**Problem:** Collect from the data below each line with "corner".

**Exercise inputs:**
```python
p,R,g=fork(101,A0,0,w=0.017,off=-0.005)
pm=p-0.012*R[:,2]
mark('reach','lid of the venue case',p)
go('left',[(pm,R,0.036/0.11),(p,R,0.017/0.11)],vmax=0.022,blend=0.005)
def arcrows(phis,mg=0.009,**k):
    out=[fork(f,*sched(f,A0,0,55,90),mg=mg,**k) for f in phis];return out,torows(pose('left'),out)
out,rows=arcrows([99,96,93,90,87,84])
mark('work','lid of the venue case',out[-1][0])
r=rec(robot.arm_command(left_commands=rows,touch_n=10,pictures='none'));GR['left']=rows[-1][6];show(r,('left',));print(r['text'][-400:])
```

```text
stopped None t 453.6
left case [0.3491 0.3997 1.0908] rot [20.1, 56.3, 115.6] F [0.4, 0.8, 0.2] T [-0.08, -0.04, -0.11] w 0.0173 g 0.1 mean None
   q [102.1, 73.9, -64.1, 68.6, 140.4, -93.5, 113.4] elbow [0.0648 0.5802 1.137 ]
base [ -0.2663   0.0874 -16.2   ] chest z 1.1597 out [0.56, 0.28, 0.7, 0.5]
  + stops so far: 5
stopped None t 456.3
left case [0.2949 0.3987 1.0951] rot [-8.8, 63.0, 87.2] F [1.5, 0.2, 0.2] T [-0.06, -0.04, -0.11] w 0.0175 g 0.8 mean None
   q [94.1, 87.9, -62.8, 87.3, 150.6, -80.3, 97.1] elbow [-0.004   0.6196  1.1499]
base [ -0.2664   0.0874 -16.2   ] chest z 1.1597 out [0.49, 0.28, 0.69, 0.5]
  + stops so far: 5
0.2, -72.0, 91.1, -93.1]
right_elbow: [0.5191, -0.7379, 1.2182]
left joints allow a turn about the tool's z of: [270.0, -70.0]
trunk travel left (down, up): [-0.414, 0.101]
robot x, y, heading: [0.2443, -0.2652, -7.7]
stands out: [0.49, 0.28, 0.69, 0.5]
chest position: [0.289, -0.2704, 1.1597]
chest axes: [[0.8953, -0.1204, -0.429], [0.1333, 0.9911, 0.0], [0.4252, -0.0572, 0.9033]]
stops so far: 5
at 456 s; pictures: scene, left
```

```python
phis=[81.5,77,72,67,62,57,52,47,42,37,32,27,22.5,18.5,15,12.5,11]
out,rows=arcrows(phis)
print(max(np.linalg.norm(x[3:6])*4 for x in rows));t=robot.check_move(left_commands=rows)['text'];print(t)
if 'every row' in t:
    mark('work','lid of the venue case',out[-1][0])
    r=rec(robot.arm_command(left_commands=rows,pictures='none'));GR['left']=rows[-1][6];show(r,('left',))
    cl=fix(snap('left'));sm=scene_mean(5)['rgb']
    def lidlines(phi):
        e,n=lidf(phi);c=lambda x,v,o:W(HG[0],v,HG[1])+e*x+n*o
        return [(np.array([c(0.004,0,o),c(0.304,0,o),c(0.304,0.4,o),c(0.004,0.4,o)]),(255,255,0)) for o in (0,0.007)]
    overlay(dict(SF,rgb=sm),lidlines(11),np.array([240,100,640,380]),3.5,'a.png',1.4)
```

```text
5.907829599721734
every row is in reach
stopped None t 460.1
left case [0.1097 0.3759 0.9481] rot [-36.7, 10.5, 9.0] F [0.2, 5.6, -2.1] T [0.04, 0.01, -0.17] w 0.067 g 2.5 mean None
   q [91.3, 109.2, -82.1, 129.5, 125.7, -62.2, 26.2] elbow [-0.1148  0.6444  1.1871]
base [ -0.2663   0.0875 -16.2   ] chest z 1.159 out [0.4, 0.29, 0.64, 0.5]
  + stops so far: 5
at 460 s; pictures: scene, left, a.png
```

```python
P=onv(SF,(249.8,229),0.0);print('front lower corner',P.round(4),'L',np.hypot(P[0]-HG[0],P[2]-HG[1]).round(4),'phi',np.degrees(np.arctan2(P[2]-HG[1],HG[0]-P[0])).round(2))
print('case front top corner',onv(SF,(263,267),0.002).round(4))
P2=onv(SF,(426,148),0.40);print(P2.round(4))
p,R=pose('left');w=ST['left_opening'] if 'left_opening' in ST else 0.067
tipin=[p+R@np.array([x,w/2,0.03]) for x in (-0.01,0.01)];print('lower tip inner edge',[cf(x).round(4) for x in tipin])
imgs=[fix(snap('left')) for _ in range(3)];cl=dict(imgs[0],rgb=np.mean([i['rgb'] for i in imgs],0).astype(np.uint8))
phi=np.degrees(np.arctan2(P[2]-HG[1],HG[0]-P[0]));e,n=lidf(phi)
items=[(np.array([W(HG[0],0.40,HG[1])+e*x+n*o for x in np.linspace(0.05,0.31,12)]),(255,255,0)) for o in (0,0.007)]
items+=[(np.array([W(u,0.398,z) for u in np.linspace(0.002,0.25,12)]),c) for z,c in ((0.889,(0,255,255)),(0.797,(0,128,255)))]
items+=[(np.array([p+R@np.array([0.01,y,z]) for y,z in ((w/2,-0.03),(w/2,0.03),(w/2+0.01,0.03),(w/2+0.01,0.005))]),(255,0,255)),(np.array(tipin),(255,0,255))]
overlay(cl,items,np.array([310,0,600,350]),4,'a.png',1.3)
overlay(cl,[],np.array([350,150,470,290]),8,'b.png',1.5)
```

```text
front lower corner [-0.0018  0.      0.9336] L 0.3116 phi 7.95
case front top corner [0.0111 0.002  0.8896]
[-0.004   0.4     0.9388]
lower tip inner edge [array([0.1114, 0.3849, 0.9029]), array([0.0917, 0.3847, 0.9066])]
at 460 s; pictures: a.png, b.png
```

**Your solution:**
P=onv(SF,(249.8,229),0.0);print('front lower corner',P.round(4),'L',np.hypot(P[0]-HG[0],P[2]-HG[1]).round(4),'phi',np.degrees(np.arctan2(P[2]-HG[1],HG[0]-P[0])).round(2))
print('case front top corner',onv(SF,(263,267),0.002).round(4))
front lower corner [-0.0018  0.      0.9336] L 0.3116 phi 7.95
case front top corner [0.0111 0.002  0.8896]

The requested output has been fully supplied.